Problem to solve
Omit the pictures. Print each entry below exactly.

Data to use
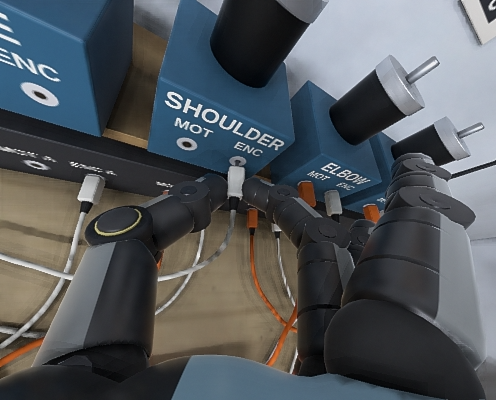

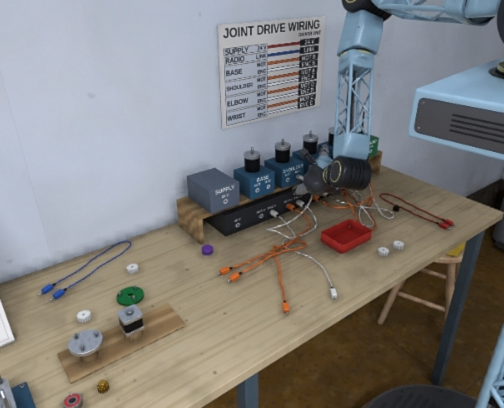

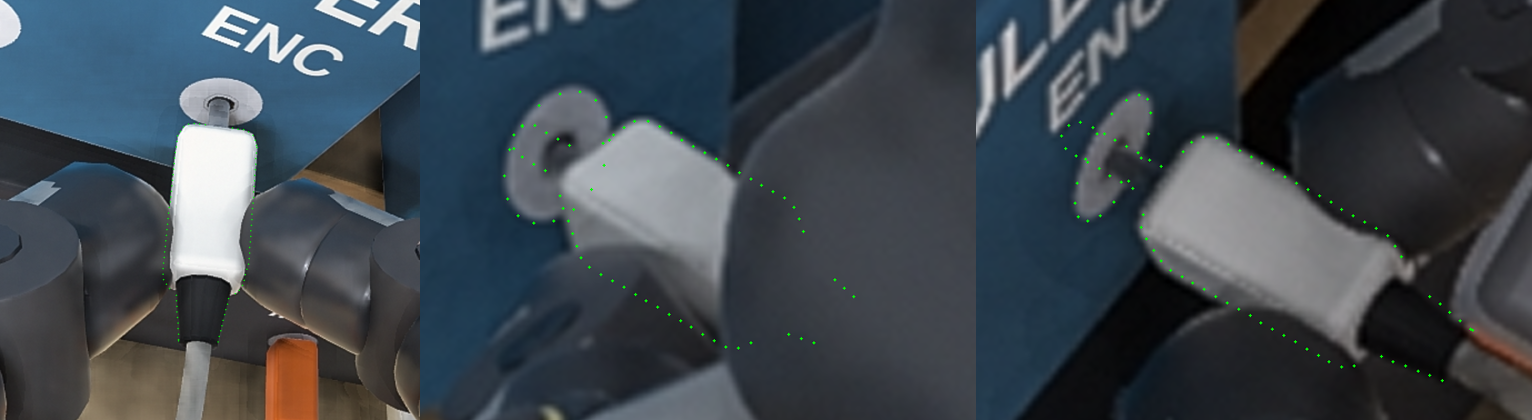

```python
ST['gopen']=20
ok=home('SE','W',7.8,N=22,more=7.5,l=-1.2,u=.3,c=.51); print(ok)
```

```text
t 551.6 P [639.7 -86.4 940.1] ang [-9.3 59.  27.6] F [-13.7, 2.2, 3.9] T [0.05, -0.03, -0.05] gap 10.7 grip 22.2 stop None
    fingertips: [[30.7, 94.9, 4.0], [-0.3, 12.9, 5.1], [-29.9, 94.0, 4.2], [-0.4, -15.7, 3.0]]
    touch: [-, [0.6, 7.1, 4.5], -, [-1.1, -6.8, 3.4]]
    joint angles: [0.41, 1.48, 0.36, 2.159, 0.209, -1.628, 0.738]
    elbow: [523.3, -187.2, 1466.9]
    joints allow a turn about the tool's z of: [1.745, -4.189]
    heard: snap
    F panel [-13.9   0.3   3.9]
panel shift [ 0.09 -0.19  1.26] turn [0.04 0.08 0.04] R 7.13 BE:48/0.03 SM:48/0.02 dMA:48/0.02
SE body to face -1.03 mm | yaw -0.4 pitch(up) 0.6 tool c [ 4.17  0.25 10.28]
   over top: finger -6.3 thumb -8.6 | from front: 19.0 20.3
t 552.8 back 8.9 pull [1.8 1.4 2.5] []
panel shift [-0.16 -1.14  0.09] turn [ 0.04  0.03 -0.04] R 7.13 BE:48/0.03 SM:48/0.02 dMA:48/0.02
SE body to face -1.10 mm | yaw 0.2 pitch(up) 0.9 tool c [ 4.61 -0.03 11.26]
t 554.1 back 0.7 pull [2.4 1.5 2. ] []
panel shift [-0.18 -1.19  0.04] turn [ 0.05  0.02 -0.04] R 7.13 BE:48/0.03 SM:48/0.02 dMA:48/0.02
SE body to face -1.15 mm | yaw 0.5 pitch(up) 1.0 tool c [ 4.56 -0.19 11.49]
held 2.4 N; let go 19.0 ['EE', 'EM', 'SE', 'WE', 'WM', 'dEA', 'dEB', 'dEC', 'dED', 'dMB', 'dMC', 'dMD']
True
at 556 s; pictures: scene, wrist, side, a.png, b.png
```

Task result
```python
ST['gopen']=20
ok=home('SE','W',7.8,N=22,more=7.5,l=-1.2,u=.3,c=.51); print(ok)
```

```text
t 551.6 P [639.7 -86.4 940.1] ang [-9.3 59.  27.6] F [-13.7, 2.2, 3.9] T [0.05, -0.03, -0.05] gap 10.7 grip 22.2 stop None
    fingertips: [[30.7, 94.9, 4.0], [-0.3, 12.9, 5.1], [-29.9, 94.0, 4.2], [-0.4, -15.7, 3.0]]
    touch: [-, [0.6, 7.1, 4.5], -, [-1.1, -6.8, 3.4]]
    joint angles: [0.41, 1.48, 0.36, 2.159, 0.209, -1.628, 0.738]
    elbow: [523.3, -187.2, 1466.9]
    joints allow a turn about the tool's z of: [1.745, -4.189]
    heard: snap
    F panel [-13.9   0.3   3.9]
panel shift [ 0.09 -0.19  1.26] turn [0.04 0.08 0.04] R 7.13 BE:48/0.03 SM:48/0.02 dMA:48/0.02
SE body to face -1.03 mm | yaw -0.4 pitch(up) 0.6 tool c [ 4.17  0.25 10.28]
   over top: finger -6.3 thumb -8.6 | from front: 19.0 20.3
t 552.8 back 8.9 pull [1.8 1.4 2.5] []
panel shift [-0.16 -1.14  0.09] turn [ 0.04  0.03 -0.04] R 7.13 BE:48/0.03 SM:48/0.02 dMA:48/0.02
SE body to face -1.10 mm | yaw 0.2 pitch(up) 0.9 tool c [ 4.61 -0.03 11.26]
t 554.1 back 0.7 pull [2.4 1.5 2. ] []
panel shift [-0.18 -1.19  0.04] turn [ 0.05  0.02 -0.04] R 7.13 BE:48/0.03 SM:48/0.02 dMA:48/0.02
SE body to face -1.15 mm | yaw 0.5 pitch(up) 1.0 tool c [ 4.56 -0.19 11.49]
held 2.4 N; let go 19.0 ['EE', 'EM', 'SE', 'WE', 'WM', 'dEA', 'dEB', 'dEC', 'dED', 'dMB', 'dMC', 'dMD']
True
at 556 s; pictures: scene, wrist, side, a.png, b.png
```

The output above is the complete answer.